Un referendum sulla famiglia, la lezione rumena

Il popolo romeno intende modificare il paragrafo 1 dell’articolo 48 della costituzione, al fine di evitare qualsiasi confusione nell'interpretazione e nell'applicazione dell’istituto matrimoniale. Il referendum è stato promosso da laici con l'appoggio delle Chiese cattolica e ortodossa e osteggiato dalle solte centrali di potere come Amnesty International. Un tentativo da osservare con attenzione. 

Famiglia 16_09_2018

"La famiglia è fondata sul matrimonio liberamente acconsentito tra un uomo e una donna, la loro piena uguaglianza, così come il diritto e il dovere dei genitori di assicurare l'educazione e l'istruzione dei loro figli", con queste parole il popolo romeno intende modificare il paragrafo 1 dell’articolo 48 della costituzione, al fine di evitare qualsiasi confusione nell'interpretazione e nell'applicazione dell’istituto matrimoniale.

Si tratta di una delle più importanti azioni in difesa della famiglia naturale mai intrapresa in Europa. Oltre tre milioni di rumeni hanno infatti sostenuto l’iniziativa civica per l’indizione di un referendum sulla definizione del matrimonio, lanciata nell’ottobre nell'ottobre 2015 dalla Coalition for Family.

La proposta per l’emendamento della Costituzione è poi passata per parere favorevole di quattro commissioni parlamentari. Una larga maggioranza ha dato il via libera anche alla Camera e i primi di settembre il percorso si è concluso positivamente al Senato, dopo di che è stata fissata per domenica 7 ottobre la data della consultazione popolare, a cui sono chiamati circa 18 milioni di romeni aventi diritto al voto su un popolazione di oltre 22 milioni di abitanti. Il quorum richiesto è del 30%, almeno 6 milioni di persone devono quindi recarsi alle urne.  

Intanto i grandi media nazionali e esteri stanno silenziando l’evento che potrebbe dare nuovo impulso ai movimento pro family di tutto il mondo. Tuttavia, se si escludono alcune sigle minori contrarie, la gran parte dei partiti politici romeni si sono schierati in favore dell’emendamento della costituzione o hanno lasciato libertà di coscienza. Anche il governo a trazione socialista si è detto favorevole alla modifica, sebbene molti osservatori parlino di un posizionamento strategico dovuto alla forza elettorale del blocco sociale proponente.

Il vero motore dell’iniziativa referendaria non è infatti la politica, né i vertici del clero ortodosso e cattolico che la guardano con favore, ma il variegato mondo della Coalition for Family che raggruppa oltre 47 sigle, con alcune di esse che a loro volta sono federazioni di diverse realtà associative.
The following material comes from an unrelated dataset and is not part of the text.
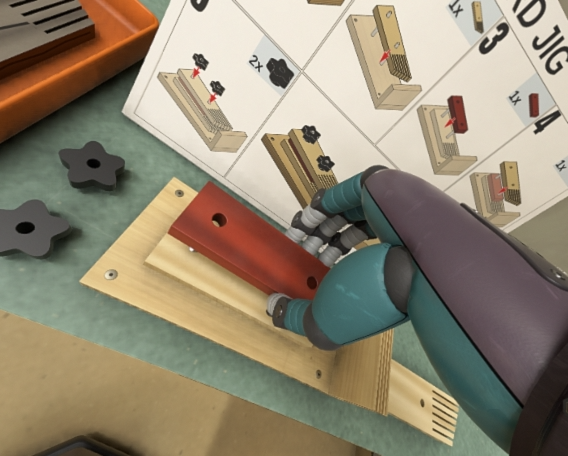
Insomma, protagonista è il mondo laicale dei movimenti pro family e pro life, molti dei quali vicini alle Chiese locali. Non a caso, tra  gli aderenti si segnala la Federazione dell’Azione cattolica in Romania che riunisce i cattolici di rito bizantino e quelli di rito latino e l’Associazione Famiglie cattoliche Beato Vladimir Ghika.
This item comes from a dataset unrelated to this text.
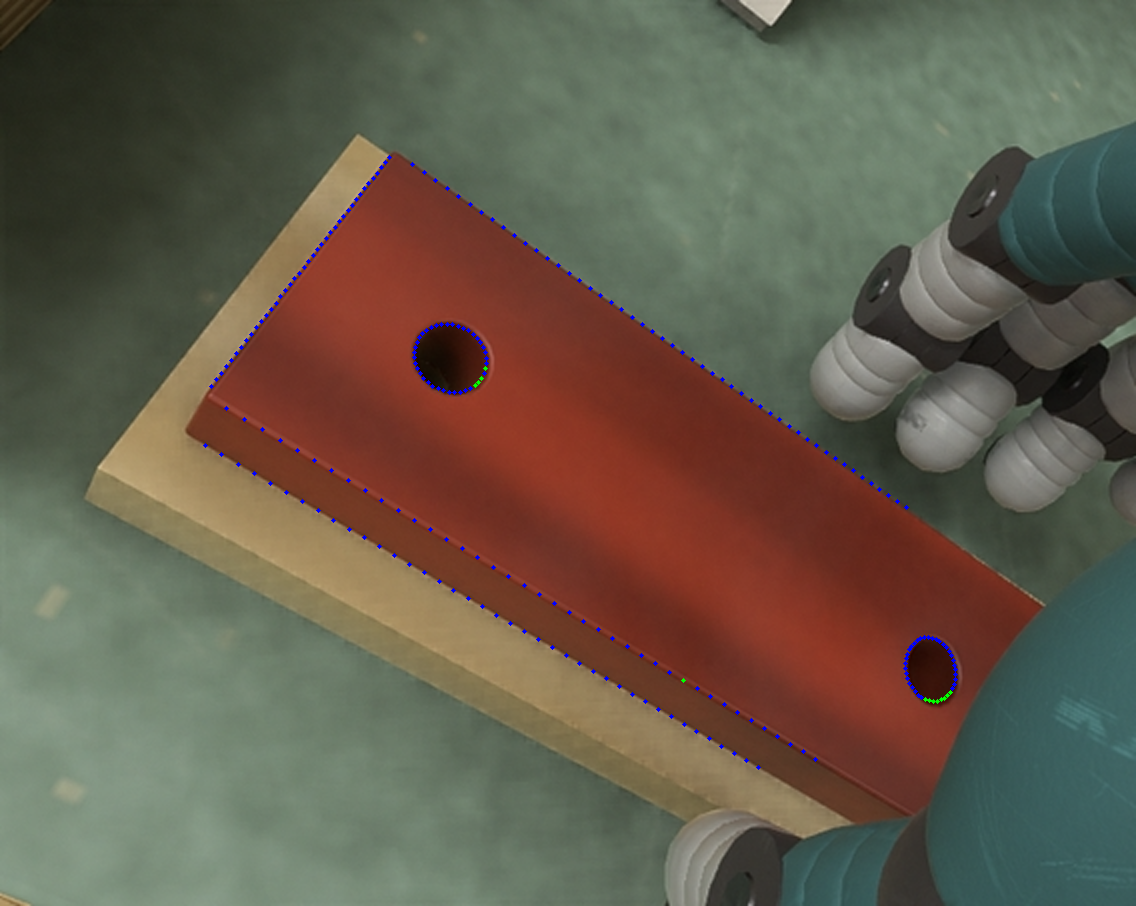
Tutti proponenti hanno ripetuto in continuazione che non si tratta di un referendum contro qualcuno ma di un’iniziativa in favore della famiglia. Se tutto è famiglia niente e famiglia e mettere nero su bianco, nella carta costituzionale, l’unione tra l’uomo e la donna mette al riparo dalle interpretazioni della giurisprudenza creativa e del legislatore, che, nell’Europa Occidentale, hanno portato al matrimonio egualitario, alle adozioni e all’accesso alle tecniche di procreazione per le coppie gay, negando così fin dall’origine il diritto ad avere un padre e una madre.

Importanza di questo voto è dimostrata anche dalle reazioni scomposte di molte centrali internazionali del pensiero unico. Amnesty International ha annunciato che tenterà di impedire che il referendum porti alla modica dell’articolo 48, perché va contro “gli standard internazionali sui diritti umani”. “Le modifiche proposte rappresenterebbero un chiaro passo indietro per la Romania” ha detto ancora Amnesty.